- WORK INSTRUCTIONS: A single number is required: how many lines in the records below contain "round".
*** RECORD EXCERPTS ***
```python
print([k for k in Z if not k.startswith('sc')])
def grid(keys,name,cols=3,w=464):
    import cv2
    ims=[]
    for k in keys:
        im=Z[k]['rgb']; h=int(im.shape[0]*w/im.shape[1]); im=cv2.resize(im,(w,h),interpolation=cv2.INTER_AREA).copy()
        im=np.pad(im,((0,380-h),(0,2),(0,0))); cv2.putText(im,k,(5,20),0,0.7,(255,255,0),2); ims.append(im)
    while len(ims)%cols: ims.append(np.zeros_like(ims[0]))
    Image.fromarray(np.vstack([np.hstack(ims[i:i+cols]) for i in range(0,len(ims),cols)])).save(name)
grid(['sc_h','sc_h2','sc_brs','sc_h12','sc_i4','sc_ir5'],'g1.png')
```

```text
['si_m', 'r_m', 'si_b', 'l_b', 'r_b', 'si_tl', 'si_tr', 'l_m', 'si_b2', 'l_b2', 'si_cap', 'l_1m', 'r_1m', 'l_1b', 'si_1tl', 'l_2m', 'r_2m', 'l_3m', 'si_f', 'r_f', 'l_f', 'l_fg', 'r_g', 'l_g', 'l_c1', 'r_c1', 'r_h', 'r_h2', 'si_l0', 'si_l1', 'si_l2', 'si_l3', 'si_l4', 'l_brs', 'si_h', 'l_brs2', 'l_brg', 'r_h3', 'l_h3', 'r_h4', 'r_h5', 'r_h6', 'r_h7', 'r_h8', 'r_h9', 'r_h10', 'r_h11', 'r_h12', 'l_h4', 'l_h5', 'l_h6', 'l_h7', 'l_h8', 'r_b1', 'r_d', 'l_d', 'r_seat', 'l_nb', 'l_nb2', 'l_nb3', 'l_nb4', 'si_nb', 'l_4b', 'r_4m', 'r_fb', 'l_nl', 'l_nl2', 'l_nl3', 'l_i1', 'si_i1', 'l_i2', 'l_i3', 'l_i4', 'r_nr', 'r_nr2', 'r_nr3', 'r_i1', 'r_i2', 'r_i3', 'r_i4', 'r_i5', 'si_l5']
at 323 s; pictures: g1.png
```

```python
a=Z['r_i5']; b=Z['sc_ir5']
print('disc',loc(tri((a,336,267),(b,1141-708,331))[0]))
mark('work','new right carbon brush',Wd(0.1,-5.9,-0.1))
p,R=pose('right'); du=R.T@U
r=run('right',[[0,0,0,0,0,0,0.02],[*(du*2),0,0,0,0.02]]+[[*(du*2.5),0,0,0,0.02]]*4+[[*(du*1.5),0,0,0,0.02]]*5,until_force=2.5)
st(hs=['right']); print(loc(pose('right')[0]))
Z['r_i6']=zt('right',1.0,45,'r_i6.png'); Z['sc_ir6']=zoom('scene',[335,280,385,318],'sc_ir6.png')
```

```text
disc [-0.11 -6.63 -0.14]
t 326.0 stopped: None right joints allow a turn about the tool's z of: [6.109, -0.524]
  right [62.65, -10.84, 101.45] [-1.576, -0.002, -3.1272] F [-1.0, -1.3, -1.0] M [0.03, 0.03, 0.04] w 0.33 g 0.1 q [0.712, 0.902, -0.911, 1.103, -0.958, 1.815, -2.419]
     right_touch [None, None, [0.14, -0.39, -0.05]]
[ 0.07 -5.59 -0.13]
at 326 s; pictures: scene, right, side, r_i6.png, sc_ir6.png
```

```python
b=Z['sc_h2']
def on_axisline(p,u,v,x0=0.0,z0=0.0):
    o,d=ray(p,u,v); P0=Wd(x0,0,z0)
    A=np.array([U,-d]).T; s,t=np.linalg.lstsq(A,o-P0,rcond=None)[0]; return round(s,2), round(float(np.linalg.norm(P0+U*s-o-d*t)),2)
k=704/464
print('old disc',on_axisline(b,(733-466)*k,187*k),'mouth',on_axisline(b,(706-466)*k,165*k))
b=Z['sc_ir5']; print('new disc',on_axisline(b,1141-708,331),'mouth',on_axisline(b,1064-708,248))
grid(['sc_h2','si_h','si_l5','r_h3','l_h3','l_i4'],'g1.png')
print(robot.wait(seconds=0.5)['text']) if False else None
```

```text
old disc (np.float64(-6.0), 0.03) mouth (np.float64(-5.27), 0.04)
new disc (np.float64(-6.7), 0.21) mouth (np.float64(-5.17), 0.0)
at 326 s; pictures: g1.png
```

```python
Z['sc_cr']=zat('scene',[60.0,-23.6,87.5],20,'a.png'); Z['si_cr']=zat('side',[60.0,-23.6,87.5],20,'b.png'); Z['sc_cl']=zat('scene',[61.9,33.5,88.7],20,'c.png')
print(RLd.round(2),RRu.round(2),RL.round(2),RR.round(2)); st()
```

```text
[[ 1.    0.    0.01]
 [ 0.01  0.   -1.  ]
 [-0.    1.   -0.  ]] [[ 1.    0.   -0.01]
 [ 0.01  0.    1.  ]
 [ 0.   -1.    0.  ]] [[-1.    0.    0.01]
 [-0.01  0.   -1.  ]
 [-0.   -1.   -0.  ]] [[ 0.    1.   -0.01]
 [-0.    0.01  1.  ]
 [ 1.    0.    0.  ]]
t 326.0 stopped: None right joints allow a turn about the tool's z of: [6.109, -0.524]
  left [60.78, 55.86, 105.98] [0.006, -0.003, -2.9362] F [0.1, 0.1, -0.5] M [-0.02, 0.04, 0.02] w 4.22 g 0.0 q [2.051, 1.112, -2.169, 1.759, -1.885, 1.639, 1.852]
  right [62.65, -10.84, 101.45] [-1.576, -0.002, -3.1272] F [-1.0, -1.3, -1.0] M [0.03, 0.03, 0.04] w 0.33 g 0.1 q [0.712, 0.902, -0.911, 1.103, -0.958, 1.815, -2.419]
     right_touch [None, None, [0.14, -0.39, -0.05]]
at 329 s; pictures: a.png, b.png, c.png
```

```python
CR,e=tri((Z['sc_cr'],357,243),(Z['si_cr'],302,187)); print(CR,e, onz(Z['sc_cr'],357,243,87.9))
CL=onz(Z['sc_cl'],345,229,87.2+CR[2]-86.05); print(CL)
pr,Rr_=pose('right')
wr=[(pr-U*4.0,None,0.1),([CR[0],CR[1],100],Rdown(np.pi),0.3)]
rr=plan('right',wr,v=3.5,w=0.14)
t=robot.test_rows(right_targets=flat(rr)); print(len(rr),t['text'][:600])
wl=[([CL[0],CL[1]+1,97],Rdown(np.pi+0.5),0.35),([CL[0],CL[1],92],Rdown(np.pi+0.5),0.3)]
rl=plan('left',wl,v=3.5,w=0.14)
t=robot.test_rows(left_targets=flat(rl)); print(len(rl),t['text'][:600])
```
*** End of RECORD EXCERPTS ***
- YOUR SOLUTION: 2